思っている事、感じている事などを自由に綴ります。

限界集落

2009-03-19 19:08:53 | Weblog
団地という言葉が登場したのはS31年(1956年)頃です。この言葉は「一団の土地」「一団の地域」を略した形で生まれました。それはこの年の今日、3月19日に大阪府堺市の金岡団地で日本住宅公団が1回目の入居者募集を行いました。何と建設戸数900戸に対して、約3倍の応募者がありました。それもその筈、当時としては近代的といっていい水洗トイレ、風呂、ダイニングキッチン、ベランダを取り入れた憧れの住宅だったのです。

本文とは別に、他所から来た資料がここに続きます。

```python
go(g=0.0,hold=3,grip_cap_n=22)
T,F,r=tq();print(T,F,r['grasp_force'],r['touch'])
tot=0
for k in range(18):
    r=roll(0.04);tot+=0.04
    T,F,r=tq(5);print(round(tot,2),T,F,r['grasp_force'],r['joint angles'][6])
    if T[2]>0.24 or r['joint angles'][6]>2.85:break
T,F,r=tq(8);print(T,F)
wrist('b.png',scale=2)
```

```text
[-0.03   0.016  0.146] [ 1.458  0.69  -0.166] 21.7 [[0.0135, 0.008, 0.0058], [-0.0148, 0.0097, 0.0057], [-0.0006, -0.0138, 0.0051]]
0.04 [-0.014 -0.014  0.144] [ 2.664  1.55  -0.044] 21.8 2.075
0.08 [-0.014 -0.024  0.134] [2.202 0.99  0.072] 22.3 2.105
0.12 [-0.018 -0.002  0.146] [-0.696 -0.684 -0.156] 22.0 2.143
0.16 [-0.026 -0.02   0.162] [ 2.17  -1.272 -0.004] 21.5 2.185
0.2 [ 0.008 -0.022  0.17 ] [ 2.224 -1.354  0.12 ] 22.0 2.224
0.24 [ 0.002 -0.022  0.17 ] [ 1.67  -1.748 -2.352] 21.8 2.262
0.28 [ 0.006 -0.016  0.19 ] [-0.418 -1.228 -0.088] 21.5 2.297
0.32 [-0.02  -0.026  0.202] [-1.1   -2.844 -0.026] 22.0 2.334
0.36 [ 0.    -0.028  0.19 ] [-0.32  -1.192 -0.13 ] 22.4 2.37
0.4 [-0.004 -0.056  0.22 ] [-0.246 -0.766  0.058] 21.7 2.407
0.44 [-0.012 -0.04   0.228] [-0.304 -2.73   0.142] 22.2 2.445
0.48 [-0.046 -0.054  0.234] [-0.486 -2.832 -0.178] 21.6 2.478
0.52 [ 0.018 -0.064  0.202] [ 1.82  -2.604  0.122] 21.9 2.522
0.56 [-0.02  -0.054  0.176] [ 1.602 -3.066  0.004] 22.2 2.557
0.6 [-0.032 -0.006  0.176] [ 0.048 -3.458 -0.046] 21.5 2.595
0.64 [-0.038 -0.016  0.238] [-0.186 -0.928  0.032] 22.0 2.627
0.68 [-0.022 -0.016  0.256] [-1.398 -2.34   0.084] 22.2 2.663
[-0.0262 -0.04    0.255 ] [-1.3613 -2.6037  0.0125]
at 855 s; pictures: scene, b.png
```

それ以降、半世紀が過ぎました。これらの団地が今や限界集落となっています。限界集落というのは長野大学の教授が定義したもので、「65歳以上の高齢者が人口の半数を超え、冠婚葬祭など社会的共同生活の維持が困難な集落」となっています。こうした高齢者が半数以上の集落は全国で約7,800もあるそうです。
この限界集落に当時の団地も含まれてくるのです。限界集落にすすめばすすむ程、住民自治が機能されなくなってきます。コミュニティーとしての形を保てなくなる心配さえあります。地域のお祭りが運営できない、治安全般への悪影響、住民同士のコミュニケーションすらままならなくなります。
つまり生きにくくなっているのです。もう一度ここらで二世代での生活を考えてみる必要があるかもしれません。人間関係が希薄と言われているこの都会で、団地の限界集落化はますます個人が孤人になっていきます。